Stock faults – 820k and 1m bias resistors in RF amps, a 4.7k resistor and a 22pf cap in Astor tuners, plastic parts associated with the preset fine tuning mechanisms. Mechanical wear. Cracked soldered joints on the PCBs in Pye tuners.
Those very compact Pye tuners were not actually made by Pye UK as I recall, they were some other brand. Does anyone know?

Nuvistor
Nuvistor(@nuvistor)
Member
Reply to  irob2345
1 month ago

@irob2345 
I don’t know who made the tuners, we’re they turret or incremental?

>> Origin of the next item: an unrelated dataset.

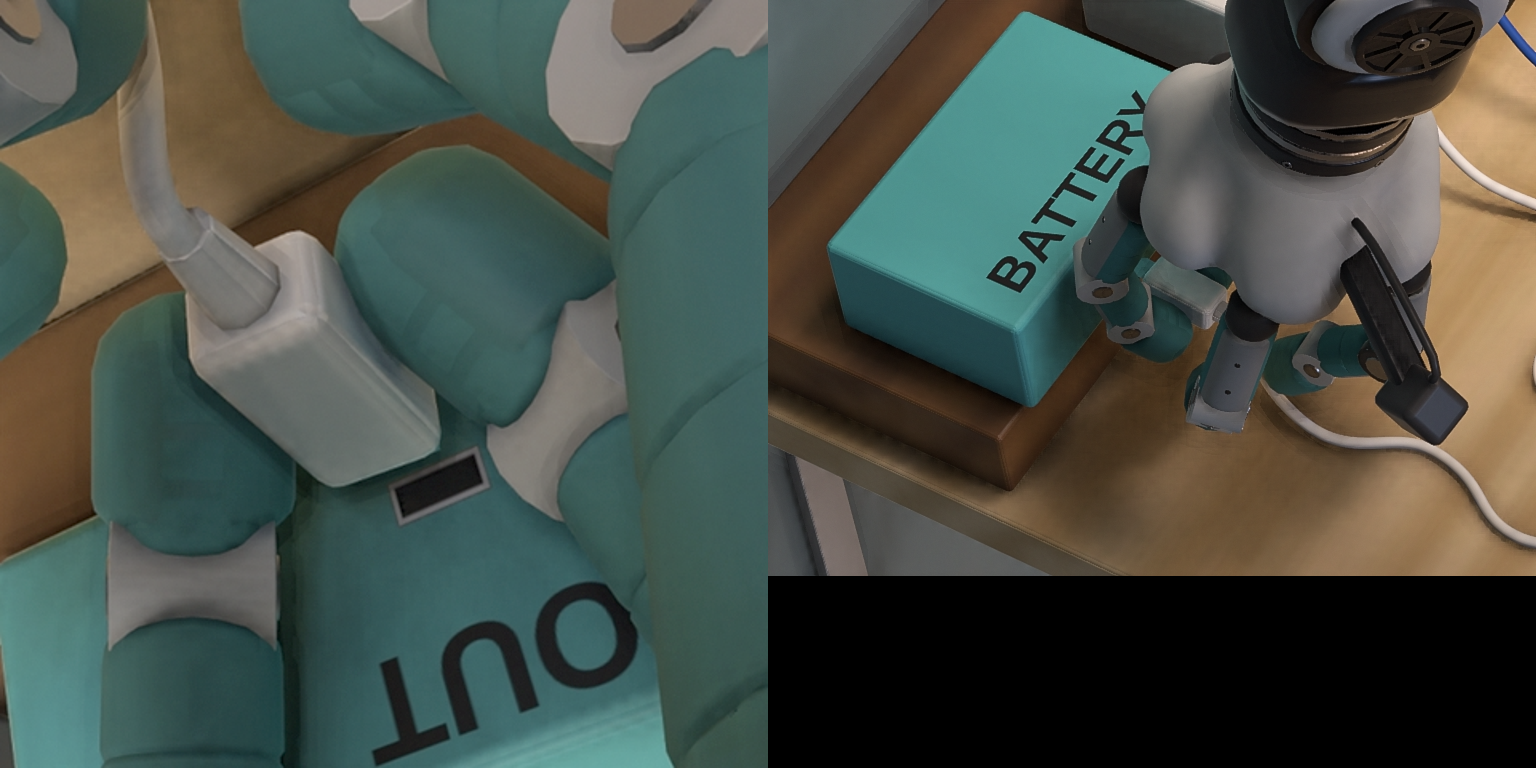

Pye up to around 1963/4 used incremental type after it was a turret of some form. The Pye 11u chassis from around 1963/64 as used in Pye, Pam, Invivta, Ekco and Ferranti brands used the turret or push button tuners.
 One type used in the Ferranti sets  was from Philips and used printed circuit ‘biscuits’ for each channel. Another push button type was used by Ekco, not sure of the make but possibly made by Pye in their Lowestoft factory.
Perhaps the tuner you refer to was made at Lowestoft , they definitely made valve UHF tuners for the group.

PYE625
PYE625(@pye625)
Member
1 month ago

I thought it was AB Metals, but could be wrong.

Nuvistor
Nuvistor(@nuvistor)
Member
Reply to  PYE625
1 month ago

@pye625 
The UK Fireball was AB metals but I thought the last sentence in irob2345s post was about a different Pye tuner. Probably I have it wrong but at least the information about the Pye/Ekco tuners is as far as I know correct.
 

PYE625
PYE625(@pye625)
Member
1 month ago

Ah yes…. I mis-read completely.

irob2345
irob2345(@irob2345)
Member
29 days ago

The earlier Pye tuners were of conventional size and shape and used switch wafers in a conventional incremental design.
The one I’m referring to was quite small – about 80 x 60 x 40mm – and used a PCB with the valves nestled into the box. It was an incremental design but used a “turret” of 3 or 4 PCB discs about 30mm diameter with contact studs around the periphery and stationary wiper contacts attached to the base PCB. It was a clever and successful design.

Nuvistor
Nuvistor(@nuvistor)
Member
Reply to  irob2345
28 days ago

@irob2345 
I didn’t see that design in the UK, though someone else may have done.